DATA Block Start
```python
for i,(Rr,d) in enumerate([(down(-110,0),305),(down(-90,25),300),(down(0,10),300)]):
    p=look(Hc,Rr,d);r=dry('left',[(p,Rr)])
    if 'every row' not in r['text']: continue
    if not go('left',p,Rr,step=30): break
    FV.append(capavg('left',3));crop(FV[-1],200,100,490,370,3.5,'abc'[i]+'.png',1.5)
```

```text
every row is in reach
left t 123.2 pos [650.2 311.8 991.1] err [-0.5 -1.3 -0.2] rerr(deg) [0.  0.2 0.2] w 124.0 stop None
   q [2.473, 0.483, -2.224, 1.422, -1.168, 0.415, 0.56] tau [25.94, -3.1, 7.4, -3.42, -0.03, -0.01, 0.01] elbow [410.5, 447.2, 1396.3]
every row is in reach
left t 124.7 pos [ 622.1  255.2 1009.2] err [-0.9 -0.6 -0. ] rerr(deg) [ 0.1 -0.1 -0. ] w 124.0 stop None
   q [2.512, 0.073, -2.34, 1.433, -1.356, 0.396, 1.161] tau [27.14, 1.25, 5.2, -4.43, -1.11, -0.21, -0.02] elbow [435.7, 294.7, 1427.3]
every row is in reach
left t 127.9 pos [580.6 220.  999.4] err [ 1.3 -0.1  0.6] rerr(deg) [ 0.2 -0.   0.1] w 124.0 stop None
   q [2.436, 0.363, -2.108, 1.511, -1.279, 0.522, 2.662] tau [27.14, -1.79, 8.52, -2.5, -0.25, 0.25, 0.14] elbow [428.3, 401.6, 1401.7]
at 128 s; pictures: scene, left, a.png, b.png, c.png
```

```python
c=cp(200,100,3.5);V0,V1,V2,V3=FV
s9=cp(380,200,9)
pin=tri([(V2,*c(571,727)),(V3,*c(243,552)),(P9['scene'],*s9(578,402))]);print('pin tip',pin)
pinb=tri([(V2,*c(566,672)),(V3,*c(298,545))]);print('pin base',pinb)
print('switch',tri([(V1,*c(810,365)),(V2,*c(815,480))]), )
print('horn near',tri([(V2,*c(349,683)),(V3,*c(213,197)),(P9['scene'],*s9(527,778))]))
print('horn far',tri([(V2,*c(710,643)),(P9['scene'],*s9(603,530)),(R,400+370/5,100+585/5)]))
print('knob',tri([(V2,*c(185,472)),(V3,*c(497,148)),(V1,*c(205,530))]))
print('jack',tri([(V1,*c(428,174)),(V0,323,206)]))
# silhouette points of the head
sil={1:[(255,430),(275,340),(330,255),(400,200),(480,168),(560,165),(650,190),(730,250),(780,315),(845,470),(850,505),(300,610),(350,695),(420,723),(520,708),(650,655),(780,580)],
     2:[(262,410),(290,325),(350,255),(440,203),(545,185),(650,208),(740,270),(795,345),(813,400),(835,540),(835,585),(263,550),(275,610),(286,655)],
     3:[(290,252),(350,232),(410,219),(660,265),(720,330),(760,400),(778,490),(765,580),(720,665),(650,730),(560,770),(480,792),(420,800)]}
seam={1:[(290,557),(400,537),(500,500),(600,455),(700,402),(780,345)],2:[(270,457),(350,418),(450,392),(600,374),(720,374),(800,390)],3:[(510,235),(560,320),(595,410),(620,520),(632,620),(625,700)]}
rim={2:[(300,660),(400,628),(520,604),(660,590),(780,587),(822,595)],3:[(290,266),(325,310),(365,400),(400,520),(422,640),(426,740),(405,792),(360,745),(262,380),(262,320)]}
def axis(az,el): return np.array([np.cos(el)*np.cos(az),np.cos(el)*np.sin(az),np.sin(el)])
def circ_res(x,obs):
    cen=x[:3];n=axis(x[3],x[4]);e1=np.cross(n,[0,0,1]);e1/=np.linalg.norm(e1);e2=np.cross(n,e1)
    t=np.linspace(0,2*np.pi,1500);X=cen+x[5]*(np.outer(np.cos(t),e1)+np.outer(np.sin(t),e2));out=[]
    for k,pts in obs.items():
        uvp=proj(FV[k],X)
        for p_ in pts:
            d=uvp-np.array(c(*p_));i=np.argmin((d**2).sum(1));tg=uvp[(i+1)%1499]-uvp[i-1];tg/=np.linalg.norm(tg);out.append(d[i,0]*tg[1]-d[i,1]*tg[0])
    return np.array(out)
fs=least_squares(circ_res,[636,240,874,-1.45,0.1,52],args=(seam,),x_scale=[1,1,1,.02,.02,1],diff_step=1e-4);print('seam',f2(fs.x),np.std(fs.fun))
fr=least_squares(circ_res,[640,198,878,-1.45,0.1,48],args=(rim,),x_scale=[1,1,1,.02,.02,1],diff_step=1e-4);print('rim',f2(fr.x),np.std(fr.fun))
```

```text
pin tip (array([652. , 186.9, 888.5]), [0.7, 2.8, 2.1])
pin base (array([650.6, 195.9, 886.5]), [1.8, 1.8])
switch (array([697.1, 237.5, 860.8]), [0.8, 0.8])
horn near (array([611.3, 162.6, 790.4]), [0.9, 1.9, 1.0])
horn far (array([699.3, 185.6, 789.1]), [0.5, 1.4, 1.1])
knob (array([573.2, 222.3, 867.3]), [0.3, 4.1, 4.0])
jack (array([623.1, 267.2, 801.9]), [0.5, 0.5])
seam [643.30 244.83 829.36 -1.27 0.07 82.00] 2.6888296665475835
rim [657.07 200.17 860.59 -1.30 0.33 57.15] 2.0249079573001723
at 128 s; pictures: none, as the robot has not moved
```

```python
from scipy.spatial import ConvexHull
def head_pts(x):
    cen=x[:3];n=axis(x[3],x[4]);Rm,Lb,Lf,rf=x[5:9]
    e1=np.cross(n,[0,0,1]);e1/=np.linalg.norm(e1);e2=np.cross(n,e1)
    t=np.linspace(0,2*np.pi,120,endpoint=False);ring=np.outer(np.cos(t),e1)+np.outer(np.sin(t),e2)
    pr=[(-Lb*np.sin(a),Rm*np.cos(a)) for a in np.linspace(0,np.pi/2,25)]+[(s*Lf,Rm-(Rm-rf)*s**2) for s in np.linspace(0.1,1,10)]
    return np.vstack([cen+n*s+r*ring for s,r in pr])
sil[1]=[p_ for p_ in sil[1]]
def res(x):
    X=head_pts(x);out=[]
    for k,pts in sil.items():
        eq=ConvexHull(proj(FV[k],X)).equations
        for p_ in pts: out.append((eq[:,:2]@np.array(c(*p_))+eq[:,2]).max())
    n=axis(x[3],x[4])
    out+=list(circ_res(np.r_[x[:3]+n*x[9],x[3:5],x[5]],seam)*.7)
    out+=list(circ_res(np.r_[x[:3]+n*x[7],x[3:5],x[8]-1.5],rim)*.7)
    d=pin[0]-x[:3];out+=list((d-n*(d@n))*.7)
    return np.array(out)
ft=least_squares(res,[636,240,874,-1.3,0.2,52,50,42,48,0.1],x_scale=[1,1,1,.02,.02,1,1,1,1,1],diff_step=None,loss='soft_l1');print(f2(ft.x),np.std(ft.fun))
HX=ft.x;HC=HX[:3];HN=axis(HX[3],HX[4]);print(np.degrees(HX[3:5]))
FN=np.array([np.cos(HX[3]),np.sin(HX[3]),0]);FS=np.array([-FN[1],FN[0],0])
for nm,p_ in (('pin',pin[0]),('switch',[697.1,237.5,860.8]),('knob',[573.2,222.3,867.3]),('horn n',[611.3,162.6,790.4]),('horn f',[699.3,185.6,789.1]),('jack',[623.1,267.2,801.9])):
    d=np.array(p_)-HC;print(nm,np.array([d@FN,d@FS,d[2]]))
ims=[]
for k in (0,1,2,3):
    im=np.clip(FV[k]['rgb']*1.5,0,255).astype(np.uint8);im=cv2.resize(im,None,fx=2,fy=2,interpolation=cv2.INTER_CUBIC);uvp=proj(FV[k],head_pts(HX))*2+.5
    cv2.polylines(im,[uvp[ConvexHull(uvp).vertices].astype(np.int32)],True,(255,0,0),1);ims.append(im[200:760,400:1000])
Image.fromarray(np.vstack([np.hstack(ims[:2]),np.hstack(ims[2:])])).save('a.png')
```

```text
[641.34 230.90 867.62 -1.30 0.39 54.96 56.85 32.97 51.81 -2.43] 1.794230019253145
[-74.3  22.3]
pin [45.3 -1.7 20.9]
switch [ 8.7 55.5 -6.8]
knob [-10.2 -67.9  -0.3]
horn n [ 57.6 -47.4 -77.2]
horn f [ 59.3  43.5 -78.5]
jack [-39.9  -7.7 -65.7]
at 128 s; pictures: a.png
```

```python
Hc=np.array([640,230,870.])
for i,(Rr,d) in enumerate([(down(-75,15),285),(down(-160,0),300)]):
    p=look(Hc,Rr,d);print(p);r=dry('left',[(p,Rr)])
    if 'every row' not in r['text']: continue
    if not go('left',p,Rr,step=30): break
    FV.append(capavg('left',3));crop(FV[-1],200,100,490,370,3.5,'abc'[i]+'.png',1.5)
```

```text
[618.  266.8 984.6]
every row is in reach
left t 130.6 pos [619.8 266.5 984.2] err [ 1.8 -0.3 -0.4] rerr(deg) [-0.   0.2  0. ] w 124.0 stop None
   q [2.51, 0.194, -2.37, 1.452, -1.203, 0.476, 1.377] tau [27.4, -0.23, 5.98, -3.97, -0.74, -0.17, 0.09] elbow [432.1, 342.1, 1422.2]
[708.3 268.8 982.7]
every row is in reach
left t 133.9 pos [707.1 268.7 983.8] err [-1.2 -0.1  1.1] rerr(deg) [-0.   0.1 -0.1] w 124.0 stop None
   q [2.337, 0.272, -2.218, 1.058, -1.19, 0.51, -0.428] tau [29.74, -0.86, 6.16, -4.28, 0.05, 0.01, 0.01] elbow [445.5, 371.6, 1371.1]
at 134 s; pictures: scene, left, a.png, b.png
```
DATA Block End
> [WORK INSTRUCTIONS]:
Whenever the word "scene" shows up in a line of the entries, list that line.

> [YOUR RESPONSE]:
at 128 s; pictures: scene, left, a.png, b.png, c.png
pin=tri([(V2,*c(571,727)),(V3,*c(243,552)),(P9['scene'],*s9(578,402))]);print('pin tip',pin)
print('horn near',tri([(V2,*c(349,683)),(V3,*c(213,197)),(P9['scene'],*s9(527,778))]))
print('horn far',tri([(V2,*c(710,643)),(P9['scene'],*s9(603,530)),(R,400+370/5,100+585/5)]))
at 134 s; pictures: scene, left, a.png, b.png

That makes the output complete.